Aquila: A Hierarchically Aligned Visual-Language Model for Enhanced Remote Sensing Image Comprehension
- URL: http://arxiv.org/abs/2411.06074v1
- Date: Sat, 09 Nov 2024 05:31:56 GMT
- Title: Aquila: A Hierarchically Aligned Visual-Language Model for Enhanced Remote Sensing Image Comprehension
- Authors: Kaixuan Lu, Ruiqian Zhang, Xiao Huang, Yuxing Xie,
- Abstract summary: We present Aquila, an advanced visual language foundation model for remote sensing images.
Aquila enables richer visual feature representation and more precise visual-language feature alignment.

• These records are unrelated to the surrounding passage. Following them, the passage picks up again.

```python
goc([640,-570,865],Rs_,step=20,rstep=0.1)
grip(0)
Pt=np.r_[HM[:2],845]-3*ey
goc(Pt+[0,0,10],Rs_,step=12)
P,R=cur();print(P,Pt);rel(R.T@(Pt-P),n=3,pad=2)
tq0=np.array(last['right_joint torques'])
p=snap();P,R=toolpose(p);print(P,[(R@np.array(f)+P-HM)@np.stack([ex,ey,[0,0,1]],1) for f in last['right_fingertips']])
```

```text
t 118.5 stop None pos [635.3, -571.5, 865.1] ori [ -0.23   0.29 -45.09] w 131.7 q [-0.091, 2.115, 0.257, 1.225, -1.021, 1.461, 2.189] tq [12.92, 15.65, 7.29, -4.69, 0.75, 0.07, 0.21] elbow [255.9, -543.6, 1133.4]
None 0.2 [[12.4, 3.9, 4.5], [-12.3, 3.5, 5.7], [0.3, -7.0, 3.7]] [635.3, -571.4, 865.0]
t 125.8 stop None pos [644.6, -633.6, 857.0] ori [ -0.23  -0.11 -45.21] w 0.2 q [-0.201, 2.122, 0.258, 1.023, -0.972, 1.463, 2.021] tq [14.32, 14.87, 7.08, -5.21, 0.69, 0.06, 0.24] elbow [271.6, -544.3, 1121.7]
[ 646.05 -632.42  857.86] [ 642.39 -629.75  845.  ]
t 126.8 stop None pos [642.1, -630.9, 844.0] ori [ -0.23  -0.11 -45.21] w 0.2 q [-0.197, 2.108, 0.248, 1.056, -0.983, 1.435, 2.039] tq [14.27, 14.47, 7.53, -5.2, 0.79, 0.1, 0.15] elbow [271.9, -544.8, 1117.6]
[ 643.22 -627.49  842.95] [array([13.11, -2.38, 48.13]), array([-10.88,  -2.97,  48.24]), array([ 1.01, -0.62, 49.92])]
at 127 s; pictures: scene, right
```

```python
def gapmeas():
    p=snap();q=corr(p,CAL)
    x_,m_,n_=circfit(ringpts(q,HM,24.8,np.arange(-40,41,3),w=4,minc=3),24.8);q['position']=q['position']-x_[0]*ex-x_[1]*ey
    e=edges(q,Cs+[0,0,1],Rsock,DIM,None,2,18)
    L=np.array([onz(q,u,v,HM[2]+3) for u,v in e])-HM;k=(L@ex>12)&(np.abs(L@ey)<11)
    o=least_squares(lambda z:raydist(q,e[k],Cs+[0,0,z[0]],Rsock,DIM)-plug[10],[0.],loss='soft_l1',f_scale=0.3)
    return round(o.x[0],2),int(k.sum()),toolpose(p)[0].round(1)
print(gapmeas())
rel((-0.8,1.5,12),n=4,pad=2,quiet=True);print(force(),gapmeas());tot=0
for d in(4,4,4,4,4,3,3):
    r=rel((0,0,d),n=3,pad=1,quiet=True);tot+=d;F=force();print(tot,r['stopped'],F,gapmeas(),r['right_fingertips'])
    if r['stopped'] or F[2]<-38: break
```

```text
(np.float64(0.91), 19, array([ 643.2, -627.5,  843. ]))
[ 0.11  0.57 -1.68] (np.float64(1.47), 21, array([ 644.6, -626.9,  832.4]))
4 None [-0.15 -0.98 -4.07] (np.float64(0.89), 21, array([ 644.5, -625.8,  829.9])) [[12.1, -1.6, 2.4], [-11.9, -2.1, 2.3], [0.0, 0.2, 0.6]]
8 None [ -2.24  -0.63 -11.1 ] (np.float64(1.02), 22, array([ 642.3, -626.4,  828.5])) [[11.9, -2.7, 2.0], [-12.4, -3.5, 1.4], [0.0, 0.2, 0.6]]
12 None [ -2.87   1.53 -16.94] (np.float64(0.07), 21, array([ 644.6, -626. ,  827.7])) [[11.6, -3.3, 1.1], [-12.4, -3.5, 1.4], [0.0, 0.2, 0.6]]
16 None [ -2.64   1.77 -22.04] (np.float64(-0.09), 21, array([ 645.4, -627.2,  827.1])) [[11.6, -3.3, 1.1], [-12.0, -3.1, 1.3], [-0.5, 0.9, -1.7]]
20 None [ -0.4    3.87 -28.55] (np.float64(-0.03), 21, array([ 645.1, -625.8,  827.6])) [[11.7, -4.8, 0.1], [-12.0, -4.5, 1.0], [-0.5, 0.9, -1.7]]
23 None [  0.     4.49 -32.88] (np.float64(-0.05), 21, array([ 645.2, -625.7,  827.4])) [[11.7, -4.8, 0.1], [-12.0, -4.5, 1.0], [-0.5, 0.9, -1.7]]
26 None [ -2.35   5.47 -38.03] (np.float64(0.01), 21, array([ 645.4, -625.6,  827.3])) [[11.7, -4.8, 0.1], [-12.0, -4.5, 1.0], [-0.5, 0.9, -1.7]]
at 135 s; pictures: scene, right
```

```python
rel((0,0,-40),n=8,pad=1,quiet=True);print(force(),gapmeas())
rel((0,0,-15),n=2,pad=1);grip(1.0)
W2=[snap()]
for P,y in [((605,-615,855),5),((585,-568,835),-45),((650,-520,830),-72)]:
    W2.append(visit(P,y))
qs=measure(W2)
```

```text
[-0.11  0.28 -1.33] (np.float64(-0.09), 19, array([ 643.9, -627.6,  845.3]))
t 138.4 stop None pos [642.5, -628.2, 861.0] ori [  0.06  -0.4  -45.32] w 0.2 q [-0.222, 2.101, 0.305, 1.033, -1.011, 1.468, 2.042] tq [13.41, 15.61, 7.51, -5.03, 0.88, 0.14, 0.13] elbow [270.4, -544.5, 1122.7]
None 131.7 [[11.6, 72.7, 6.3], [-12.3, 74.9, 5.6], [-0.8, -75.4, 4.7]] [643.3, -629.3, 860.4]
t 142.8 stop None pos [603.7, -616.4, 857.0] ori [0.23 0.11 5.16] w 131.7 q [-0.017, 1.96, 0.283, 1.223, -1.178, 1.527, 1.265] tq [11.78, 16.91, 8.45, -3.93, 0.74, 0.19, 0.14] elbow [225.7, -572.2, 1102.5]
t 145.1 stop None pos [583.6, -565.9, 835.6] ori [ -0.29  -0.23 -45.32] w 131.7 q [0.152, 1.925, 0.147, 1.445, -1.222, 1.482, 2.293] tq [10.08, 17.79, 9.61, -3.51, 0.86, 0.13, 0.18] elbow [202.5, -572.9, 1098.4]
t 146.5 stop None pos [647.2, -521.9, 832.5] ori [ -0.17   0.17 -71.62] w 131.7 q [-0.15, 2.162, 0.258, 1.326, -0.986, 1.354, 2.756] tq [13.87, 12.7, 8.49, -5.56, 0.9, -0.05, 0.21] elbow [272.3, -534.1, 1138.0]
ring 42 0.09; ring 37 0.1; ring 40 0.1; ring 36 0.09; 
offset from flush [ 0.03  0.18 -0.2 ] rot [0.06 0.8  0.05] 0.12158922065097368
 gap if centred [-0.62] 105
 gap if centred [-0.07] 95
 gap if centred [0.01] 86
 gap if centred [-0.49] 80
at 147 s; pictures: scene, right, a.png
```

We validate the effectiveness of Aquila through extensive quantitative experiments and qualitative analyses.
- Score: 6.29665399879184
- License:
- Abstract: Recently, large vision language models (VLMs) have made significant strides in visual language capabilities through visual instruction tuning, showing great promise in the field of remote sensing image interpretation. However, existing remote sensing vision language models (RSVLMs) often fall short in capturing the complex characteristics of remote sensing scenes, as they typically rely on low resolution, single scale visual features and simplistic methods to map visual features to language features. In this paper, we present Aquila, an advanced visual language foundation model designed to enable richer visual feature representation and more precise visual-language feature alignment for remote sensing images. Our approach introduces a learnable Hierarchical Spatial Feature Integration (SFI) module that supports high resolution image inputs and aggregates multi scale visual features, allowing for the detailed representation of complex visual information. Additionally, the SFI module is repeatedly integrated into the layers of the large language model (LLM) to achieve deep visual language feature alignment, without compromising the model's performance in natural language processing tasks. These innovations, capturing detailed visual effects through higher resolution and multi scale input, and enhancing feature alignment significantly improve the model's ability to learn from image text data. We validate the effectiveness of Aquila through extensive quantitative experiments and qualitative analyses, demonstrating its superior performance.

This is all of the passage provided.